The conversion of CO2 to HCO3 also produces a H+ which may protonate hemoglobin (Hb ’ HHb). HHb has a lower affinity for O2 than Hb and therefore the addition of CO2 to the blood tends to promote the release of O2. This is the mechanism of the Bohr effect.
What is the Haldane effect? What 2 factors/properties of Hb contribute to the Haldane effect?
Like O2 content, CO2 content increases as PCO2 increases. However, CO2 content curves do not have the nice graceful shape of O2 curves. The key modulatory factor here is PO2. Consider blood in an alveolar capillary.
(1) When Hb is oxygenated, the pKa of amino groups that can bind protons decreases.
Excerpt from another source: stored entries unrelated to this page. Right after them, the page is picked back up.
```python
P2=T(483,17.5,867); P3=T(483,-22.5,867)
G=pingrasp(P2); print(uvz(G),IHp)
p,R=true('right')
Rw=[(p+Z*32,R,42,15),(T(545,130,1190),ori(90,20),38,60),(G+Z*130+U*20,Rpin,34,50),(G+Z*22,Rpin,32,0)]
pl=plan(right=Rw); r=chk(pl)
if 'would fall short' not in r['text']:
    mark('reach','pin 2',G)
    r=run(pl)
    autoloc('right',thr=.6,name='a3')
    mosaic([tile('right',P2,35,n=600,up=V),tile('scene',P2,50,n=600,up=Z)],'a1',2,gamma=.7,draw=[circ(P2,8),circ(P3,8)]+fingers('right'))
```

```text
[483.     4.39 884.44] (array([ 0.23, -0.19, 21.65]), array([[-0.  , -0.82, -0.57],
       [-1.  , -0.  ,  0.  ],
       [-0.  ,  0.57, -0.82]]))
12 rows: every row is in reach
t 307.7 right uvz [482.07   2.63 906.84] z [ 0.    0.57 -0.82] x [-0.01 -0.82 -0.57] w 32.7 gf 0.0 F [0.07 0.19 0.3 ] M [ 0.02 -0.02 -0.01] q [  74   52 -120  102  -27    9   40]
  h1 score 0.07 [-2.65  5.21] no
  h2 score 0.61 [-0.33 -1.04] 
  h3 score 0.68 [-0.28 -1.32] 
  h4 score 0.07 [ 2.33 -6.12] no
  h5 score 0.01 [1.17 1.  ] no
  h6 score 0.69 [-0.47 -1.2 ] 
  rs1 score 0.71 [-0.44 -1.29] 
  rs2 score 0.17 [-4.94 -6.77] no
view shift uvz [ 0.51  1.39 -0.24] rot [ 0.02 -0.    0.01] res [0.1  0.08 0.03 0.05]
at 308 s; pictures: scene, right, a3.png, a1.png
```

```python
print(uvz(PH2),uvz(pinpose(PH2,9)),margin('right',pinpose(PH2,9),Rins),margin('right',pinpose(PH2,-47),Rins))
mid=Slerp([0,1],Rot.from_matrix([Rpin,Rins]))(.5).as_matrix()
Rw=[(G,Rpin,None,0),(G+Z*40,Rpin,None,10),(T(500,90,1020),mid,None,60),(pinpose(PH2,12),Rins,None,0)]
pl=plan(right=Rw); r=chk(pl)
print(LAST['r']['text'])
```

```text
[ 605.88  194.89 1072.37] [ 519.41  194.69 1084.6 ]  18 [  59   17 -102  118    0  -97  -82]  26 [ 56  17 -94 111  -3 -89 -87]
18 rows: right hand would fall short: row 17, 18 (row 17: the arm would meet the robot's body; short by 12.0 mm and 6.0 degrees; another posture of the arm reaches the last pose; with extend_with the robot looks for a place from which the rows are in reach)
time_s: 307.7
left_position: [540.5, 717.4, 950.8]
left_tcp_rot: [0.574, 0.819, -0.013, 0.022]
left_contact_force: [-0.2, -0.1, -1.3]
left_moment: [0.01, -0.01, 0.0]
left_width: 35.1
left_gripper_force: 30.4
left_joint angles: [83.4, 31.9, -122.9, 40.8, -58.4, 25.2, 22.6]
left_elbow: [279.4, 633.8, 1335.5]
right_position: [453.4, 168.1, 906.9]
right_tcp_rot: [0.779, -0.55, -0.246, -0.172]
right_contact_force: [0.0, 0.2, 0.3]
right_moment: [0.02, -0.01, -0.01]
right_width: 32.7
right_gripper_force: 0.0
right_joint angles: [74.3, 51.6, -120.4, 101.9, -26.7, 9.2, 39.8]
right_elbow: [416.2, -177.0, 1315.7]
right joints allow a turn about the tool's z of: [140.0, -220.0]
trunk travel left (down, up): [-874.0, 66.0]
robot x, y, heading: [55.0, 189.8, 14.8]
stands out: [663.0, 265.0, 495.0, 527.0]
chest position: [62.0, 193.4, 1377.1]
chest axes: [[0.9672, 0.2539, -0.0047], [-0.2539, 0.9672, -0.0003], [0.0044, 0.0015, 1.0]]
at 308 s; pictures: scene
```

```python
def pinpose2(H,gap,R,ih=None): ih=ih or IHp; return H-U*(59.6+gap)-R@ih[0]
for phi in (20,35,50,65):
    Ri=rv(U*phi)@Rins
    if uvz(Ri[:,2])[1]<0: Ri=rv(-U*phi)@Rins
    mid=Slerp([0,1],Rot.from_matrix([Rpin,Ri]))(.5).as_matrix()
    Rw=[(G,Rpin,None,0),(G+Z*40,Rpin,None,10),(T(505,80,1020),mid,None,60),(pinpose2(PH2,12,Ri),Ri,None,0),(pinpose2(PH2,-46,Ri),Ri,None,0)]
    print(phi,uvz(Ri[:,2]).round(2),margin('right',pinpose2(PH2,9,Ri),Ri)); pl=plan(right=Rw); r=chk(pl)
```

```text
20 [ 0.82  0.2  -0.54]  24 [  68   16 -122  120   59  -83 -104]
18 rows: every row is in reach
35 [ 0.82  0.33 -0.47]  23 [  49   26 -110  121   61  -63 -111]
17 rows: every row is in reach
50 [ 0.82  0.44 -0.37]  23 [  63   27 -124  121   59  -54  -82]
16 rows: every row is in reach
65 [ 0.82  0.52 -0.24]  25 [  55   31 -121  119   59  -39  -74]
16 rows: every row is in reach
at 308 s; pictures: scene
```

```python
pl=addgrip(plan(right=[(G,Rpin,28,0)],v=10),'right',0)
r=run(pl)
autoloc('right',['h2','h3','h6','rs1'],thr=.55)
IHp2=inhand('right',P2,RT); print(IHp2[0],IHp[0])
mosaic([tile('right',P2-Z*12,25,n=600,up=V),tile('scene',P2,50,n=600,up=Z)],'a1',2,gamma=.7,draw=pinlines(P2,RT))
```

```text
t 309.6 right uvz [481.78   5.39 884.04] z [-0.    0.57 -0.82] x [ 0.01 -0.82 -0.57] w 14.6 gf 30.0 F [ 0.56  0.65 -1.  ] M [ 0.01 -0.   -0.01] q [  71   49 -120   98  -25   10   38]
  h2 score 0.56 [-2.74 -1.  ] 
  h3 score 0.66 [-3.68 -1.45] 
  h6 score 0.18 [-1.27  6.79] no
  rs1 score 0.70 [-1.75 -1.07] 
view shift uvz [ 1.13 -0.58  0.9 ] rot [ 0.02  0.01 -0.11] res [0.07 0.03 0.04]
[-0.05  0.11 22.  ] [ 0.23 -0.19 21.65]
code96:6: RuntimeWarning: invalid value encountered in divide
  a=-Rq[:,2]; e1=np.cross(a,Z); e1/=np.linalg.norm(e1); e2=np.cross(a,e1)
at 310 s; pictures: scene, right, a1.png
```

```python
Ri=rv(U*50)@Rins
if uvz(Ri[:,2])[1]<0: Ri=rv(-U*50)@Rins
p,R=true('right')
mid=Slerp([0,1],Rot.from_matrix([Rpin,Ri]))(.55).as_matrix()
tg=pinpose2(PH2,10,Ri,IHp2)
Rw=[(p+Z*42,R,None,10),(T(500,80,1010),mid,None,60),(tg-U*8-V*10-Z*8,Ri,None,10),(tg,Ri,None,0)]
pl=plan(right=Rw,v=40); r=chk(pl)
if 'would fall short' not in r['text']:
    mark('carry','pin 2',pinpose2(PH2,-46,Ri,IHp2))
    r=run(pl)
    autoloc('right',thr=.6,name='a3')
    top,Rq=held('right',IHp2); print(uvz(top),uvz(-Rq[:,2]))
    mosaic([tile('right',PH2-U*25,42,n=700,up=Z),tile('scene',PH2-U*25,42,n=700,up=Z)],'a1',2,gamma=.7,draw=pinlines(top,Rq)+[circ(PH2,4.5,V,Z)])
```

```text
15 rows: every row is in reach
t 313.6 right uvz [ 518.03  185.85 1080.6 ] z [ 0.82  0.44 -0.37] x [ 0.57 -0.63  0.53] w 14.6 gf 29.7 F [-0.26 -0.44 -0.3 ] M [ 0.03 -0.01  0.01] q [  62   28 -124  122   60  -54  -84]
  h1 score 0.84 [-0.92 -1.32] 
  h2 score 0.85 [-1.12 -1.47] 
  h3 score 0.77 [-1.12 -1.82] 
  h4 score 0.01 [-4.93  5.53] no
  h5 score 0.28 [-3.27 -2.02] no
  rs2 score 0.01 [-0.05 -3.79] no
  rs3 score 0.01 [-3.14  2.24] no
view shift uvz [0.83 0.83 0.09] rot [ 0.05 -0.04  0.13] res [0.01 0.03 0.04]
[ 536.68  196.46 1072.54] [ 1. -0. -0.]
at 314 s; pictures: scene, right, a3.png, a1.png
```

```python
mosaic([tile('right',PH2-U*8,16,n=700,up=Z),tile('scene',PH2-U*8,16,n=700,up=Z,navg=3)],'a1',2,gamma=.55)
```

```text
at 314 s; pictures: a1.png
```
This lower affinity results in the release of protons, which combine with HCO3 to form CO2 (which then diffuses from the blood into the alveolar air). Thus the total CO2 content is reduced AT ANY GIVEN PCO2. Despite all this intricate chemistry, after equilibration the blood Pa,CO2 always equals PA,CO2.
(2) The capacity of deoxygenated Hb to bind CO2 and form carbamino-Hb is greater than that of fully oxygenated Hb. More CO2 “fits” in deoxy-Hb.
These two factors contribute to what we call the Haldane effect: oxygenation of hemoglobin promotes dissociation of CO2 from hemoglobin.
Using the attached graph, explain how the Haldane effect impacts CO2 transport.
At the same tissue PCO2 btwn venous and arterial blood, significantly more CO2 is taken up than would have been taken up if not for the Haldane effect. Note this increase in CO2 content is due to decreases PO2 in venous blood. The Haldane effect is beneficial at the lungs as well as at the tissues.